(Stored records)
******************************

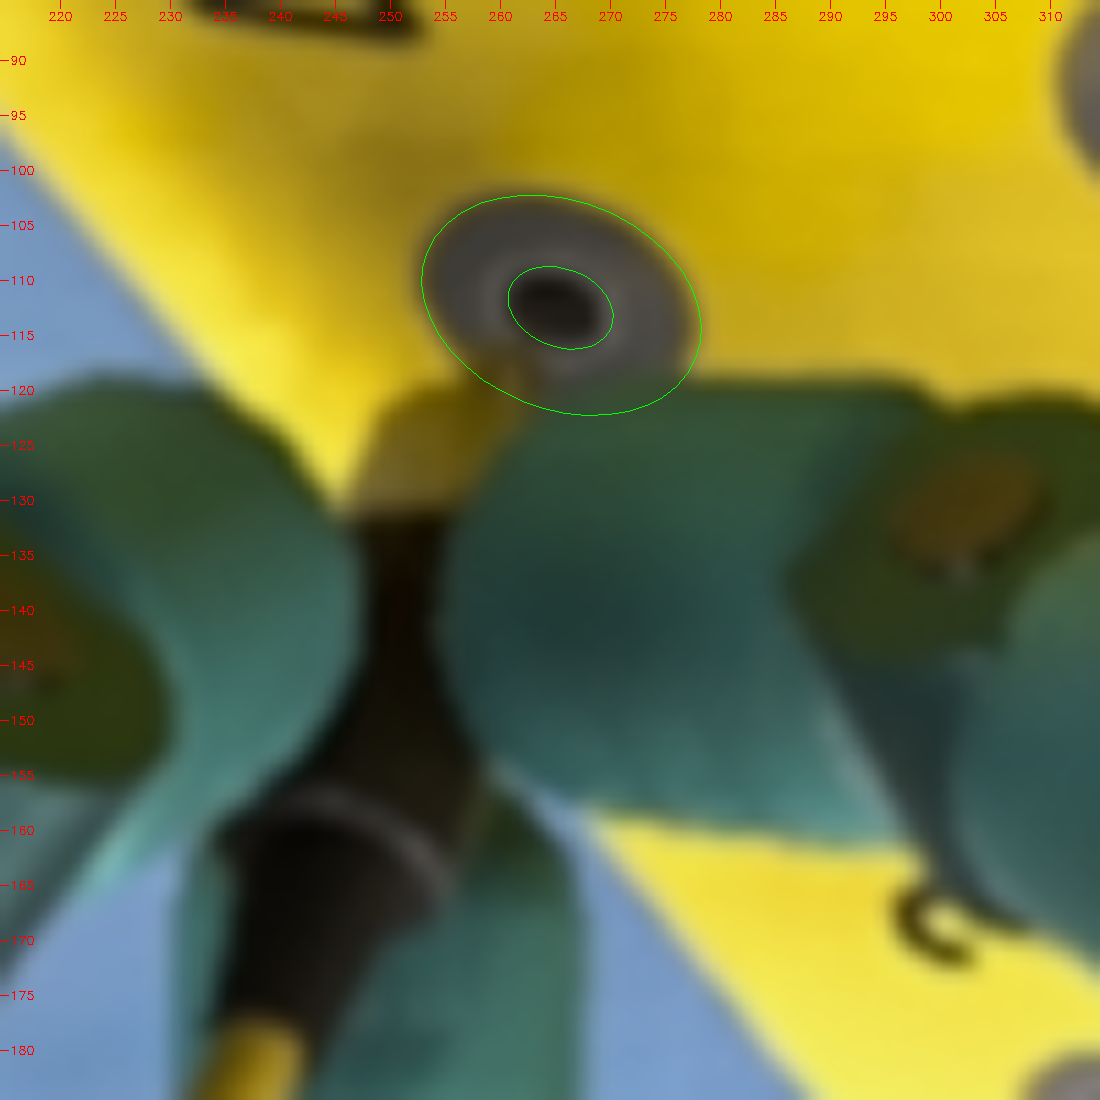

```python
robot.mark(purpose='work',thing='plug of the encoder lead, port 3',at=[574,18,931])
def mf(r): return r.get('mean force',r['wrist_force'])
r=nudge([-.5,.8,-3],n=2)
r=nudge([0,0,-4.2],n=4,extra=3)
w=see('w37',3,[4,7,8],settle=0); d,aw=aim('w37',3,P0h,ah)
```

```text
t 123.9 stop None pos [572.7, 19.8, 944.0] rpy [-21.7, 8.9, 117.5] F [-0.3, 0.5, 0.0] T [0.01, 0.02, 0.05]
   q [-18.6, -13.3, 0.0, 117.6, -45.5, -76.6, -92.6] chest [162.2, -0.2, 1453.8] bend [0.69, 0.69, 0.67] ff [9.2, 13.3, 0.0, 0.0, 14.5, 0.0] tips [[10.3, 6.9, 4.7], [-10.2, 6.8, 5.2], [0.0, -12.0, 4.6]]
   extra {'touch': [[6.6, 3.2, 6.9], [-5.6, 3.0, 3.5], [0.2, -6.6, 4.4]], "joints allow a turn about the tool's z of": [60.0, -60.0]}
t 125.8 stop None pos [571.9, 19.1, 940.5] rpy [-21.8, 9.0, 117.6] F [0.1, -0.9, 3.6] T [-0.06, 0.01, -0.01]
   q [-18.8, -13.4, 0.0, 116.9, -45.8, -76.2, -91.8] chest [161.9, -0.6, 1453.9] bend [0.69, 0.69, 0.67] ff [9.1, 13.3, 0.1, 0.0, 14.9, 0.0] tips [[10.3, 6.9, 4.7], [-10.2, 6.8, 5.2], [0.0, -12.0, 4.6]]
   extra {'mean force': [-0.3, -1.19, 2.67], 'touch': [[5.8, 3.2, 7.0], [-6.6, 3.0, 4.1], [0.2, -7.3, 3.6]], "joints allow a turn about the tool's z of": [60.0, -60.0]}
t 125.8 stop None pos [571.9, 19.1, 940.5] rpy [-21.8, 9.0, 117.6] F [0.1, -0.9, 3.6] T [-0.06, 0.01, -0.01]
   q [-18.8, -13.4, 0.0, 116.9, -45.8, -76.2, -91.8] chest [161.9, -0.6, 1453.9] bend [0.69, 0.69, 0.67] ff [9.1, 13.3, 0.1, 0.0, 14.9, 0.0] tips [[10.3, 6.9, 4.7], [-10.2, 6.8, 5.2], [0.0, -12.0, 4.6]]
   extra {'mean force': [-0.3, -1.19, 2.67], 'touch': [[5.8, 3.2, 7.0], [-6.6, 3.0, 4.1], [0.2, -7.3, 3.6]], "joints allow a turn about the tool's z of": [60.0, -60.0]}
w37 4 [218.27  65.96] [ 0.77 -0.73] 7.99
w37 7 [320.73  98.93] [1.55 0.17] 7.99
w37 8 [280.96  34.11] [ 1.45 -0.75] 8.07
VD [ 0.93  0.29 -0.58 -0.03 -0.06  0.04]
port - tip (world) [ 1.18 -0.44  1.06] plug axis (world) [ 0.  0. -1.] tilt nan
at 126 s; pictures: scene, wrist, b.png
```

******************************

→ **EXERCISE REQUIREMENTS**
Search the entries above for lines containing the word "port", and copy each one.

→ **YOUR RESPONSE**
robot.mark(purpose='work',thing='plug of the encoder lead, port 3',at=[574,18,931])
port - tip (world) [ 1.18 -0.44  1.06] plug axis (world) [ 0.  0. -1.] tilt nan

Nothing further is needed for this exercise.